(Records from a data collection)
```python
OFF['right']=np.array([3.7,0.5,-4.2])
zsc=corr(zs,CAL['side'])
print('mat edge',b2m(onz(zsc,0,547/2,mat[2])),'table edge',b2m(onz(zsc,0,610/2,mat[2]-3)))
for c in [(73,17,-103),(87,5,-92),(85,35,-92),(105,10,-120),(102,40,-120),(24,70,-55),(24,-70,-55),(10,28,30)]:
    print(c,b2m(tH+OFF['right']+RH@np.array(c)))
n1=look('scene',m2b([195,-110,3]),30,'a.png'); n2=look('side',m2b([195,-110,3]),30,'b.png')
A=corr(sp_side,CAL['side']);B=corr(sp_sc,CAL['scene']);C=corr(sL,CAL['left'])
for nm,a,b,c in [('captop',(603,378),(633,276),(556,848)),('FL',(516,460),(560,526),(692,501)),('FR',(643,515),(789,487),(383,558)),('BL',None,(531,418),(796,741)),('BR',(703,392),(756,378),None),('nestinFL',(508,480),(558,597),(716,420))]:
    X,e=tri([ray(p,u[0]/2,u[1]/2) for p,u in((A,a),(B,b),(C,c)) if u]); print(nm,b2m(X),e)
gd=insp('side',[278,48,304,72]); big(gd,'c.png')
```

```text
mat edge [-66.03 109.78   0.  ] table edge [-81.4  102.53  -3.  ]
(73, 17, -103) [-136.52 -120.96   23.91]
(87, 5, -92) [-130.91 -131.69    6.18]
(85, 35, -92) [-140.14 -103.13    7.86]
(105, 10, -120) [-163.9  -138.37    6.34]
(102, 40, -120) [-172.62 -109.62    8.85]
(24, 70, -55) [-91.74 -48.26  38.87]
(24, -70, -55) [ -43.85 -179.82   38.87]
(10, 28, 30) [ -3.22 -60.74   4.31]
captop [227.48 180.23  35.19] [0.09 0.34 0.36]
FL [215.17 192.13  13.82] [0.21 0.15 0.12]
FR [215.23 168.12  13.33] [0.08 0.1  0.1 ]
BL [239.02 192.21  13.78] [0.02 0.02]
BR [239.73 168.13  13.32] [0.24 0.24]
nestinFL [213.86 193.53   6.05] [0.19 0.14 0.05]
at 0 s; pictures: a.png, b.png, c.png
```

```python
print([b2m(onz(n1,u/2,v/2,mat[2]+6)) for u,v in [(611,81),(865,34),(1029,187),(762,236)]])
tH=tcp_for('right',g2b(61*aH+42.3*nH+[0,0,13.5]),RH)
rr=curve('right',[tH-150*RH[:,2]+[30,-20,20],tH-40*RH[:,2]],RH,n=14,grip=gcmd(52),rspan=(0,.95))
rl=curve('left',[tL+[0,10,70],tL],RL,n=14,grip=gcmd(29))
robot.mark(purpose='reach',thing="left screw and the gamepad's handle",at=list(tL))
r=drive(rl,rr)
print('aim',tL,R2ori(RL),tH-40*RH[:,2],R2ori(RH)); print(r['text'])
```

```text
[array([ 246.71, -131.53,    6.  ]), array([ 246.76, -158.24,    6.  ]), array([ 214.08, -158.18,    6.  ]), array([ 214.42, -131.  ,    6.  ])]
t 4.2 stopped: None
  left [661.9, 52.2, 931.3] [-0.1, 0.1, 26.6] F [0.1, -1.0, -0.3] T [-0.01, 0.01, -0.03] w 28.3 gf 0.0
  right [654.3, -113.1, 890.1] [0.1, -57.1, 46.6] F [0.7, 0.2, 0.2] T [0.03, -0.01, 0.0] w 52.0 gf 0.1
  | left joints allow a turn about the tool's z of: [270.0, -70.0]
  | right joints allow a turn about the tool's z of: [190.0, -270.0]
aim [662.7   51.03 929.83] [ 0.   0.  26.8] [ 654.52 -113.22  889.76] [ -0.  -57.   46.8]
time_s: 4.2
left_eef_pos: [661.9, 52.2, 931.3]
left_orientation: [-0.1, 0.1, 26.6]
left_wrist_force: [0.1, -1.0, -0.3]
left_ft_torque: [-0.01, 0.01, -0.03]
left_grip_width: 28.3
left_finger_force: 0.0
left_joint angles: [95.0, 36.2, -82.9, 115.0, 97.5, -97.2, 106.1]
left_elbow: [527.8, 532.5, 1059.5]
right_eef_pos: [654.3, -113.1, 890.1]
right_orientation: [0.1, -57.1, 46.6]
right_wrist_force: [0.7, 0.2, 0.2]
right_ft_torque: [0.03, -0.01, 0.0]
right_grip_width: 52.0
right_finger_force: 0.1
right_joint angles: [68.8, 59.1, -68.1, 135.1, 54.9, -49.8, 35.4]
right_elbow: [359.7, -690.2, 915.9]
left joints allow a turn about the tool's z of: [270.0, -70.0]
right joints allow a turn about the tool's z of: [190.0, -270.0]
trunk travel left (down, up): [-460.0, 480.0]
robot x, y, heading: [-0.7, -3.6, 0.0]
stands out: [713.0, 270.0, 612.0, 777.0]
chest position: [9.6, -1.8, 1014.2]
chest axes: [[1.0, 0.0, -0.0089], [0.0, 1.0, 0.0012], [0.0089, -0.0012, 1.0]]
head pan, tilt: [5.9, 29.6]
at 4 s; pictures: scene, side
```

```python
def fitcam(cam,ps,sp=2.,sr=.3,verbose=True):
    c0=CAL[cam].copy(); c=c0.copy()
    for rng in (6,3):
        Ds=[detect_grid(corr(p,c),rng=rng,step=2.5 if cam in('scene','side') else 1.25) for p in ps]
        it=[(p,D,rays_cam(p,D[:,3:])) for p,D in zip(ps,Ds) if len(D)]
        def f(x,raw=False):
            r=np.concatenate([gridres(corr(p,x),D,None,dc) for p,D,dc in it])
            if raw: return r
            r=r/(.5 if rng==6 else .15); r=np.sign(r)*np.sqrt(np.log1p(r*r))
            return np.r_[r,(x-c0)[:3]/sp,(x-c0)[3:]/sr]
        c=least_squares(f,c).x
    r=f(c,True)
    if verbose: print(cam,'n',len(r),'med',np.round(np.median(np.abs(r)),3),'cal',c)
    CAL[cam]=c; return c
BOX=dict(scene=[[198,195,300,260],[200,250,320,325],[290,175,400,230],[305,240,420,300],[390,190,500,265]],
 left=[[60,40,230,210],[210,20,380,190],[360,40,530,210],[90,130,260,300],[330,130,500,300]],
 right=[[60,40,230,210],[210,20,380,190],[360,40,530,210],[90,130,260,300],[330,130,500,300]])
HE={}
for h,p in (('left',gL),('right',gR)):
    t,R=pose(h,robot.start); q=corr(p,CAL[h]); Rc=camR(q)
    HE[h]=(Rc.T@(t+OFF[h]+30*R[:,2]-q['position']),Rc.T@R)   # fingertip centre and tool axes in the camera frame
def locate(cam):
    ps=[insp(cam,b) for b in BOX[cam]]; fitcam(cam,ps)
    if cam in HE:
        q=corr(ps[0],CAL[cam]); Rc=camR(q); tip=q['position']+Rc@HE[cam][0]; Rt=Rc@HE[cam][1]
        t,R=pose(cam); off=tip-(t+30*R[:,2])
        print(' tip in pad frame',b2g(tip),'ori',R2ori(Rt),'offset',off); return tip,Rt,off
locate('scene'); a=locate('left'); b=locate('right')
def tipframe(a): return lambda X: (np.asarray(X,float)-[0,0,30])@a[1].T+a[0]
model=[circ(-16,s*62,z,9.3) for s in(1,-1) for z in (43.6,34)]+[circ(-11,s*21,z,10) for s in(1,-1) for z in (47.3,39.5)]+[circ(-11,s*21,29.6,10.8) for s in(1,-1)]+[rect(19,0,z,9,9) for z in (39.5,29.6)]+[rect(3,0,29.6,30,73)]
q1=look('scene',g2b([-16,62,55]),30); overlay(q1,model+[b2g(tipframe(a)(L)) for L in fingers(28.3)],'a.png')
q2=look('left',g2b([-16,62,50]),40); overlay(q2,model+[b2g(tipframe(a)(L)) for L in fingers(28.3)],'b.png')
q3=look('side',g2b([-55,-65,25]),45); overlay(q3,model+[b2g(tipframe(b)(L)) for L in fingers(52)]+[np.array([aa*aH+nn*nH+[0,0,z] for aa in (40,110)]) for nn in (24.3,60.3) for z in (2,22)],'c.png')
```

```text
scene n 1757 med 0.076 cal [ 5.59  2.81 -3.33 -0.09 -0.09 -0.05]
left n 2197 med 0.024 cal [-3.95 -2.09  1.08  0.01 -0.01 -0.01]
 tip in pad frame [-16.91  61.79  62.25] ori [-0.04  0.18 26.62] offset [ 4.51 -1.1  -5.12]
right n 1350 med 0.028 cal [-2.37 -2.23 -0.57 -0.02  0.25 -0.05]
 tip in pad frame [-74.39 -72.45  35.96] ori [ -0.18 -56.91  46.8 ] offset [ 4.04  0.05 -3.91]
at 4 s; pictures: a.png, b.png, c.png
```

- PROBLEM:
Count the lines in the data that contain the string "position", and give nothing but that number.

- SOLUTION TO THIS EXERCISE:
3